Radis

Raphanus sativus

PotagerFamille : Brassicaceae (Brassicacées)Difficulté : Facile

Le radis (Raphanus sativus) est le légume le plus rapide du potager, prêt à croquer en trois à cinq semaines à peine après le semis. C’est la culture idéale pour débuter, pour occuper les enfants et pour combler les vides entre deux légumes plus lents. En Belgique, on peut le semer très tôt, dès mars sous un châssis ou un voile, puis en pleine terre jusqu’en septembre. Ses deux ennemis sous nos latitudes sont la mouche du chou et les altises, ces petits coléoptères qui criblent le feuillage de trous par temps sec.

Exposition et lumière

Au printemps et à l’automne, le radis aime le plein soleil, qui accélère sa croissance et concentre les sucres dans la racine, lui donnant tout son croquant. Réservez-lui la place la plus dégagée du potager pour les semis de mars à mai, puis de nouveau de fin août à octobre, quand la lumière reste franche sans excès de chaleur.

En plein été, c’est l’inverse qui se produit, et la cause est plus subtile qu’un simple excès de soleil. Le radis est sensible à la photopériode : au-delà d’environ quatorze heures de jour, combinées à des températures moyennes supérieures à 25 degrés, il reçoit un signal qui déclenche la montée à graines, quelle que soit la taille de sa racine. Beaucoup de débutants croient qu’il suffit d’ombrager pour éviter ce problème, alors que c’est surtout la baisse de température apportée par l’ombre qui retarde la montaison, bien plus que la réduction de lumière.

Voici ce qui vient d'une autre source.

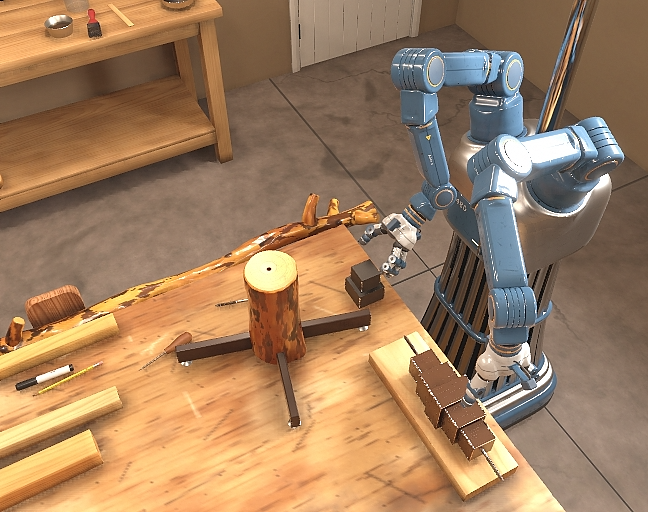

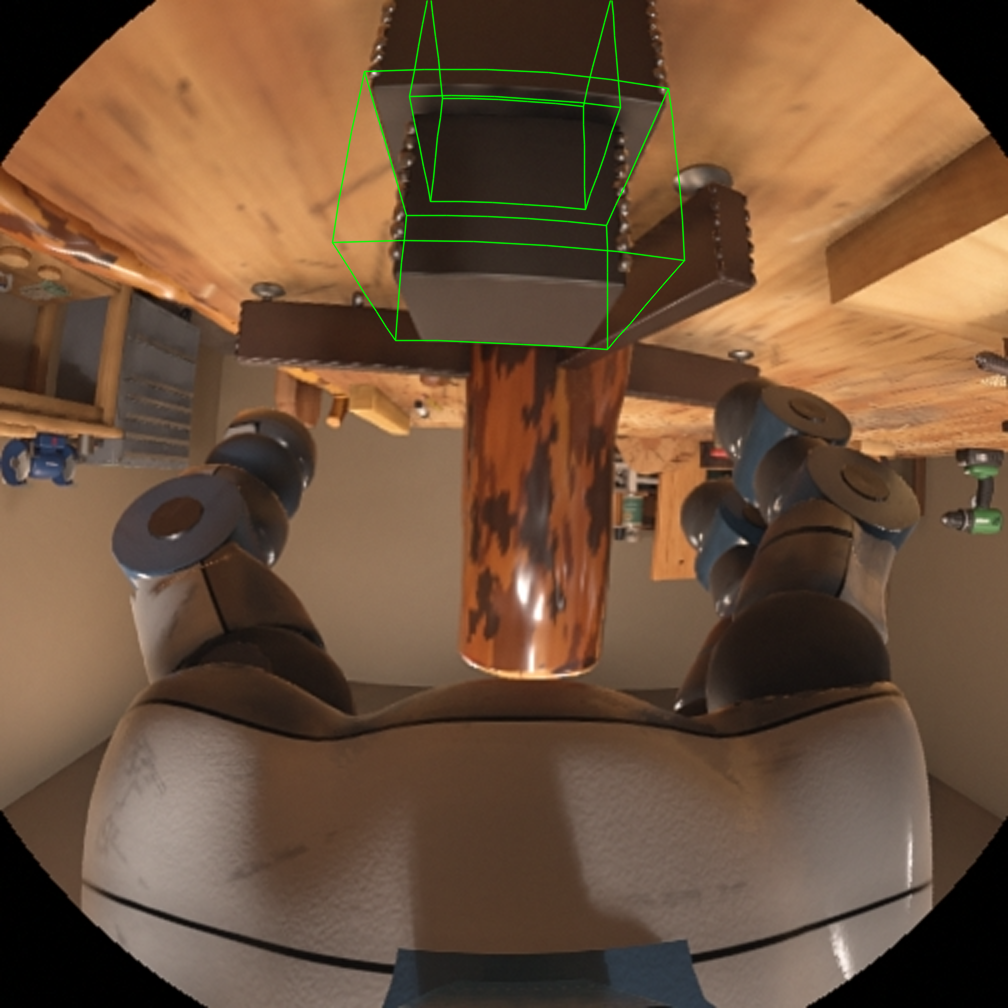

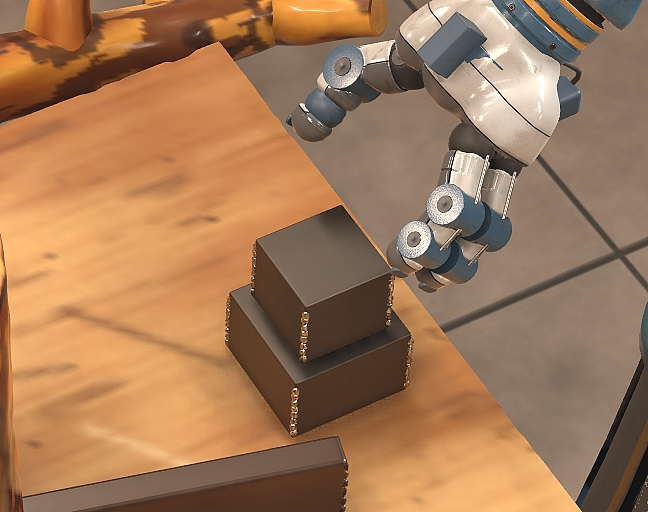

Entre juin et août, choisissez un emplacement à mi-ombre, ou profitez de l’ombre légère d’un rang de haricots ou de tomates déjà hauts. Une exposition orientée à l’est, avec du soleil le matin et de l’ombre l’après-midi, limite l’échauffement du sol sans priver le radis de la lumière nécessaire à sa racine.

Arrosage

L’eau est la clé d’un bon radis, davantage encore que pour la plupart des légumes racines, car sa croissance est trop rapide pour rattraper un accident d’arrosage en cours de route. Comptez environ cinq litres par mètre carré et par semaine au printemps et à l’automne, et deux à trois fois plus, soit dix à quinze litres, pendant les fortes chaleurs de l’été, répartis en deux ou trois apports plutôt qu’en un seul arrosage copieux.

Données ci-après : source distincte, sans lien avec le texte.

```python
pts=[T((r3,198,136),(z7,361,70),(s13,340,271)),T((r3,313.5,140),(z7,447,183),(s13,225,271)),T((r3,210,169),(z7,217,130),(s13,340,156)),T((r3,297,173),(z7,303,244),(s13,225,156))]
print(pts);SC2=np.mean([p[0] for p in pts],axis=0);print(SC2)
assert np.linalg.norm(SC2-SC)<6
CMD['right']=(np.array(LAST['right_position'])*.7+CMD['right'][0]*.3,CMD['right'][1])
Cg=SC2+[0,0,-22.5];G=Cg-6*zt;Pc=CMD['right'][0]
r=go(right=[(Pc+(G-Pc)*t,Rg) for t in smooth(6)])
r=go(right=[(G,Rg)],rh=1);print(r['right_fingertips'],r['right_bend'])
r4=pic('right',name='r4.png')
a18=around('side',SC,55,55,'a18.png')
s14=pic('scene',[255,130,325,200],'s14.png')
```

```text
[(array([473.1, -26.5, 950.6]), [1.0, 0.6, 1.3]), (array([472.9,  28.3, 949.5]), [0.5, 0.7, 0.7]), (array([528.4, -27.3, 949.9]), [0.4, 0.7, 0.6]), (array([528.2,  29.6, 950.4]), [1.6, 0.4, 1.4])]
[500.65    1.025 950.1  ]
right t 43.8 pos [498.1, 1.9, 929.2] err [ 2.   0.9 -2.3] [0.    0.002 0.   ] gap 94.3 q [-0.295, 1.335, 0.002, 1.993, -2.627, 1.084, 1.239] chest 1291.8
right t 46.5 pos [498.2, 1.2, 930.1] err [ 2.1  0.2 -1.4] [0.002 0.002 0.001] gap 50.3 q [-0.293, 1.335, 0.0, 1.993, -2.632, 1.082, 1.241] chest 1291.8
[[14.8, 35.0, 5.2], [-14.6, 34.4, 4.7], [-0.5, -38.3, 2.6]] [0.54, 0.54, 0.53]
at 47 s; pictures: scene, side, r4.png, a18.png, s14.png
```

Un manque d’eau ou une culture qui traîne rend le radis creux, fibreux et fort en piquant. Mais l’erreur la plus fréquente chez le débutant n’est pas le manque d’eau en soi, c’est l’irrégularité : un sol qui sèche plusieurs jours puis reçoit soudain un arrosage abondant fait éclater et fendiller les racines déjà formées, bien plus sûrement qu’une sécheresse modérée mais constante. Un binage superficiel après chaque pluie limite aussi l’évaporation.

Un paillis léger de deux à cinq centimètres, tontes séchées ou paille fine, posé après la levée, aide à garder cette régularité en été sans multiplier les arrosages. Un semis bien arrosé et sans interruption est prêt en un mois, c’est tout le secret.

Sol et rempotage

Le radis se plaît dans une terre légère, meuble et fraîche, ni trop riche ni trop caillouteuse. Un pH compris entre 6 et 7 lui convient le mieux ; il tolère un sol légèrement acide jusqu’à 5,5, mais végète en terre trop calcaire, qui donne des racines dures et fibreuses. Un sol trop fumé favorise le feuillage au détriment de la racine, un simple coup de griffe et un ratissage fin avant le semis suffisent le plus souvent.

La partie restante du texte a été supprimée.